Quando guardi a lungo nell’abisso, l’abisso ti guarda dentro. Sono le parole di Friedrich Nietzsche che non possono non rieccheggiare quando siamo davanti alle opere di Alfonso Benadduce. Autore, attore e pittore del quale al mondo non vedo l’eguale.
La mostra presenta dieci dipinti in un muto dialogo con l’Orfeo di Blanchot, un silenzio che divampa in una danza di Gesti occulti che come Orfeo si voltano per guardare Euridice.
Quadri che si contorcono per fissarci, per catturare il nostro sguardo, incredulo di aver guardato. Ed è così che restiamo, sorpresi e lacerati, scavati dai tentacoli, dalle colate di luce brillante e folle, dai vortici aggrovigliati e dai profondi specchi di nero dentro cui ritrovare tutto l’abisso.
Non si sa cosa siano, eppure ci costringono ad esistere tra loro, queste teste specchianti, questi alieni di corda accartocciati, con delle braccine tanto esili da poter solo afferrare il nulla – artigli che annaspano nel vuoto. Meduse piangenti inchiodate al quadro o più spesso dipinti che tentano la fuga dalla loro tela come nel Grande gesto occulto esposto sulla parete in fondo alla navata.
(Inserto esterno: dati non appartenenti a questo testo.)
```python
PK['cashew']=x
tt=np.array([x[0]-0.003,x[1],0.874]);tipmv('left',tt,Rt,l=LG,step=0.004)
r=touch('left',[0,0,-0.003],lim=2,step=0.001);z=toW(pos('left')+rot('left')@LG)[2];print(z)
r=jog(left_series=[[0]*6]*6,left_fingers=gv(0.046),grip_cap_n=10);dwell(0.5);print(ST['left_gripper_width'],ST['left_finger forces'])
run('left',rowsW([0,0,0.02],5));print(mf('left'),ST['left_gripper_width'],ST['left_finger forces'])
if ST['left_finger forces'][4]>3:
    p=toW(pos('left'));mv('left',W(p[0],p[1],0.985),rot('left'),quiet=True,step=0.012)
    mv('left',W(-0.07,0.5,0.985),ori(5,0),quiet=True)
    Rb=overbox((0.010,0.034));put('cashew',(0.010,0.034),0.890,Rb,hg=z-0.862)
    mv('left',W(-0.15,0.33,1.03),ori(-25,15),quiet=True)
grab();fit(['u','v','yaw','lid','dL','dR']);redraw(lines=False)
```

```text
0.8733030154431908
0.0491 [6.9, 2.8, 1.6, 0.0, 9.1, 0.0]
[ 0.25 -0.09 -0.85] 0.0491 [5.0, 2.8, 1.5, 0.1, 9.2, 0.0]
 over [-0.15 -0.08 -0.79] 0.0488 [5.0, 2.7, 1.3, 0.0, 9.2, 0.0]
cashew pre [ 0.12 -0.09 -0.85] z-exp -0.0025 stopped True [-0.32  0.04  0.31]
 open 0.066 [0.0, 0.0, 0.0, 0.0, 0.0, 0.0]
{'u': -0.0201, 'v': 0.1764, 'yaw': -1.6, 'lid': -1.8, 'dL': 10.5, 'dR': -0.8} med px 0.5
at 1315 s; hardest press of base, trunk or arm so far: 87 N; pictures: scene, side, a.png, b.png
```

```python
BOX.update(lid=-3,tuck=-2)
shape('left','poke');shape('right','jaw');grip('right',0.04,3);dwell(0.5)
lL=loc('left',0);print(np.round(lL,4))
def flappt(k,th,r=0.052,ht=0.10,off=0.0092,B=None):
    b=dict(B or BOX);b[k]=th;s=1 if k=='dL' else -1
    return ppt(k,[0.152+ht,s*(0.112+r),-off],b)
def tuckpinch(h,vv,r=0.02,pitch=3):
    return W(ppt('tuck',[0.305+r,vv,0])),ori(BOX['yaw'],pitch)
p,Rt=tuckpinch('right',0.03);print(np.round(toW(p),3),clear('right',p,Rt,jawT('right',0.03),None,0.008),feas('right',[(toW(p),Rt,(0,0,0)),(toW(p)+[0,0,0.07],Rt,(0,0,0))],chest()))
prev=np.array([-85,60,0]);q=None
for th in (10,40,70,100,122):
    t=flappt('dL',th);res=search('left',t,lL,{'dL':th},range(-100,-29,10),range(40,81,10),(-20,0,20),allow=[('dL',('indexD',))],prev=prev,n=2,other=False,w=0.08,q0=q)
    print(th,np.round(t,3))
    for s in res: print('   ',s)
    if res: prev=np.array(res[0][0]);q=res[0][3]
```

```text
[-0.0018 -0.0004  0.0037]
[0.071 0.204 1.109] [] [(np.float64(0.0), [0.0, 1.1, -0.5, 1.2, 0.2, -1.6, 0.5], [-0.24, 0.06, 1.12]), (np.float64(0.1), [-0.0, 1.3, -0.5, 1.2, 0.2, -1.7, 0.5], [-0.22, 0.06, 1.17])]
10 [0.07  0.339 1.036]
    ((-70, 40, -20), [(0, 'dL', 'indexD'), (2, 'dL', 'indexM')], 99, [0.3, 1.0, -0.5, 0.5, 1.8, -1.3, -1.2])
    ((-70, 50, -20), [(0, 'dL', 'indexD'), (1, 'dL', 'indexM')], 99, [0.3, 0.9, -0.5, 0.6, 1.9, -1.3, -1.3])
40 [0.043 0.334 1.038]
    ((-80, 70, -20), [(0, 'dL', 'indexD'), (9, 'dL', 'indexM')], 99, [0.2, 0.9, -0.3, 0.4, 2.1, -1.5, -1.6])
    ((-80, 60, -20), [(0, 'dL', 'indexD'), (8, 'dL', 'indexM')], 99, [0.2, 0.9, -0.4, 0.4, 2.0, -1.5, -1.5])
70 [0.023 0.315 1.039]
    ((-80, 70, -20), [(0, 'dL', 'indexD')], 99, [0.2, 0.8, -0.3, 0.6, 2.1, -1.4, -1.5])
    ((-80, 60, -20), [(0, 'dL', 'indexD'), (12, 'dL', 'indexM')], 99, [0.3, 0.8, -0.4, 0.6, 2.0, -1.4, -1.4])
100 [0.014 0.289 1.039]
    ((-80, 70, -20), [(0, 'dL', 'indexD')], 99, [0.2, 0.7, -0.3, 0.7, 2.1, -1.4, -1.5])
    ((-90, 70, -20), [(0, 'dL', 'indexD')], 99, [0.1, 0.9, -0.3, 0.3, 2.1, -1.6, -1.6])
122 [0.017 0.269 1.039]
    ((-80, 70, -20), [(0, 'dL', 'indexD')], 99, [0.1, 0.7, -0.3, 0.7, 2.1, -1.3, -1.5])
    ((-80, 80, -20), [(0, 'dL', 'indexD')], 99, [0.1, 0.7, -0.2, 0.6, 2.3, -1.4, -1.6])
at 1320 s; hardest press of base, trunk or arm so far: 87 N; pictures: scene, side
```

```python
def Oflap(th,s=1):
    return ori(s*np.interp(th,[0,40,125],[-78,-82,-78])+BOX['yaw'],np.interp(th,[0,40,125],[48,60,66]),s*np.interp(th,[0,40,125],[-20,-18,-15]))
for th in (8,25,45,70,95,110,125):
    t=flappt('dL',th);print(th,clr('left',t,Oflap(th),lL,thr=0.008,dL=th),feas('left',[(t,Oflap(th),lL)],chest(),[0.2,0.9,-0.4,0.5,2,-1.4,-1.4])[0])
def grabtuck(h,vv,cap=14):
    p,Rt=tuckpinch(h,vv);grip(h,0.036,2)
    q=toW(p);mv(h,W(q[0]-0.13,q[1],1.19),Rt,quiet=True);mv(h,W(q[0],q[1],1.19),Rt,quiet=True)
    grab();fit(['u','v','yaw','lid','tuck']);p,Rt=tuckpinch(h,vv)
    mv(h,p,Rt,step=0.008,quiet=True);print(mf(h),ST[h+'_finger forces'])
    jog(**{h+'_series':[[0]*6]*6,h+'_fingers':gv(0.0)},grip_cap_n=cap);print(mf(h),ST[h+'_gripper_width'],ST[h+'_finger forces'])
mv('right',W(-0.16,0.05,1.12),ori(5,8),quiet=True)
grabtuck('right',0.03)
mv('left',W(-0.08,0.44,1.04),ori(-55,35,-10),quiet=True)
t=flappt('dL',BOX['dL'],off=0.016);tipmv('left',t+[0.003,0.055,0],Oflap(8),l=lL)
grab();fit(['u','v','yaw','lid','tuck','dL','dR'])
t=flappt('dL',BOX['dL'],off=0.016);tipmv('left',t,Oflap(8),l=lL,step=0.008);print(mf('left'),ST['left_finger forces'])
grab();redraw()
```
E quando la fuga è svanita, l’opera non può che inghiottire se stessa tra la tristezza e la gioia, nell’ironia ammaliata dalla tragedia di un’arte sulla quale ridere e insieme piangere, nella potenza di un segno che si appaga della sua sconfitta e che rinasce di continuo come un’idra a sette teste. Un gesto occulto che emerge dal suo scomparire.